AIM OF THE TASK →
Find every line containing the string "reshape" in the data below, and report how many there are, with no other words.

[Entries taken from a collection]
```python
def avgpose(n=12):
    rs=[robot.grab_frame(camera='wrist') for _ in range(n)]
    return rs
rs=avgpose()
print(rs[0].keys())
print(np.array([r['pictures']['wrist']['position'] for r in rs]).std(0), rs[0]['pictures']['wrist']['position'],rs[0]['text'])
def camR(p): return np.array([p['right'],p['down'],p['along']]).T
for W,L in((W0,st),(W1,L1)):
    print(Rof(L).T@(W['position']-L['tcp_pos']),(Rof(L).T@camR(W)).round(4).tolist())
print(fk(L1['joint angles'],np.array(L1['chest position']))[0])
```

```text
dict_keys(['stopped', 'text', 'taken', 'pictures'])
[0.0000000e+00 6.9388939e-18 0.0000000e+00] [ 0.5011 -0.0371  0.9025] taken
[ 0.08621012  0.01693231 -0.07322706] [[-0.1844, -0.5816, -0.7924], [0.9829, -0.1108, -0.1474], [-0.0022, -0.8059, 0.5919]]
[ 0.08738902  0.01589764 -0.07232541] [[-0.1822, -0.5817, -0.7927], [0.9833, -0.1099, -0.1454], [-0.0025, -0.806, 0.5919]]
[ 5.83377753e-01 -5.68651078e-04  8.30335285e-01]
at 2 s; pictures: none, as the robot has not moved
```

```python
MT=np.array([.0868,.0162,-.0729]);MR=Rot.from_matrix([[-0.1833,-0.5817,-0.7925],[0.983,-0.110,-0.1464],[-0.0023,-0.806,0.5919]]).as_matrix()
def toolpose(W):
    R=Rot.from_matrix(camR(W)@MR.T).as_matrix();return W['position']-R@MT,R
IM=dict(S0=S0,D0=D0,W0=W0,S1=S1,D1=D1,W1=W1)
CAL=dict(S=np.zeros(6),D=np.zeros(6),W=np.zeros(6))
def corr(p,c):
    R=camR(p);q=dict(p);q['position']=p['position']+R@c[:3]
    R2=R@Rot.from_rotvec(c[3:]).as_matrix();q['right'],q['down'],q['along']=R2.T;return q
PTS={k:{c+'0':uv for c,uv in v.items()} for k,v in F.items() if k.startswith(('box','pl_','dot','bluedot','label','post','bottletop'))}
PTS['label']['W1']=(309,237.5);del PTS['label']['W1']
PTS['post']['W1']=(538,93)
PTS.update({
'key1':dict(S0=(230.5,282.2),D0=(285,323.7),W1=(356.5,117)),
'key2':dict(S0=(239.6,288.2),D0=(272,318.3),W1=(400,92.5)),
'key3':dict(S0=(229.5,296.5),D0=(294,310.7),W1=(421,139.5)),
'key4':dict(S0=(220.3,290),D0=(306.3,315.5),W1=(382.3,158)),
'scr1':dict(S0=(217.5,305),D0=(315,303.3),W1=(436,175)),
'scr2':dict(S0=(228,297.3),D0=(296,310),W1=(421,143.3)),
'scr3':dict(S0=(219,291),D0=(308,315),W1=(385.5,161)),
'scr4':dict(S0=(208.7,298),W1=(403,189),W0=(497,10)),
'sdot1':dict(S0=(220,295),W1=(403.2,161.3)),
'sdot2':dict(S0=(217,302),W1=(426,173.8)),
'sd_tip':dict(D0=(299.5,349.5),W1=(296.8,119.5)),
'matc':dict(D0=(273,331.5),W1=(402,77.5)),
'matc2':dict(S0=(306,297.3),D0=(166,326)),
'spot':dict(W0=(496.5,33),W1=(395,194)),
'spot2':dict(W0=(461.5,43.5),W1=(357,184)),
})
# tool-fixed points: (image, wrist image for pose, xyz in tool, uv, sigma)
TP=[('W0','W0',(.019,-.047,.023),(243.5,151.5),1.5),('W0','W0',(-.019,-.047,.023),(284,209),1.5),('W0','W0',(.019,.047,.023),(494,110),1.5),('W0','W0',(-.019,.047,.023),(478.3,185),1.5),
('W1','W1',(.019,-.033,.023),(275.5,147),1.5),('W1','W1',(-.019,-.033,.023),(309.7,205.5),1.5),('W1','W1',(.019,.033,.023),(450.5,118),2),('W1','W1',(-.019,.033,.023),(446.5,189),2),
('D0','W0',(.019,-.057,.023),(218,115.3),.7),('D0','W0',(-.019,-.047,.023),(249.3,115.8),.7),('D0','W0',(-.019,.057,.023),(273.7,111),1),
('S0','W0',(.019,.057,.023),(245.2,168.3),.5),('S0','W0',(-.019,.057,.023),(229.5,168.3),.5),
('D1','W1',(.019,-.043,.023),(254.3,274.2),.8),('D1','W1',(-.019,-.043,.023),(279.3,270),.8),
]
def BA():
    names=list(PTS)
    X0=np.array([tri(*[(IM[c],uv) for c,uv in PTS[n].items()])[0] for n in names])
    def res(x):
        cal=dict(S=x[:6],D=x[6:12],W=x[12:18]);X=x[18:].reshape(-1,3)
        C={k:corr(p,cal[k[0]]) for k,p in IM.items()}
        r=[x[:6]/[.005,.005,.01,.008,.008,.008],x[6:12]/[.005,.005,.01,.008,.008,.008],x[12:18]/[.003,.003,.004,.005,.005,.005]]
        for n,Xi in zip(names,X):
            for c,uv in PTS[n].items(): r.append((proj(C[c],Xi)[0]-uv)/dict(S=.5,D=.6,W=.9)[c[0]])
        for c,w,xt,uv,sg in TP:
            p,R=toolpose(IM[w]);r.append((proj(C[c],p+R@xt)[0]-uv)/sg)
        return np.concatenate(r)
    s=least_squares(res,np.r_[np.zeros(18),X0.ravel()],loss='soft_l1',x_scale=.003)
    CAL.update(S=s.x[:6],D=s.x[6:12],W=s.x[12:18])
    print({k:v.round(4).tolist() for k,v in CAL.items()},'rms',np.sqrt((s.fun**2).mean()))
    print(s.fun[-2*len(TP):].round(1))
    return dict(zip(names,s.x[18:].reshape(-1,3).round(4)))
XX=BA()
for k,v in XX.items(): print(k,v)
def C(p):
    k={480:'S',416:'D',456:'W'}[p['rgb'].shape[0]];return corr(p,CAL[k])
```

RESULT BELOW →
2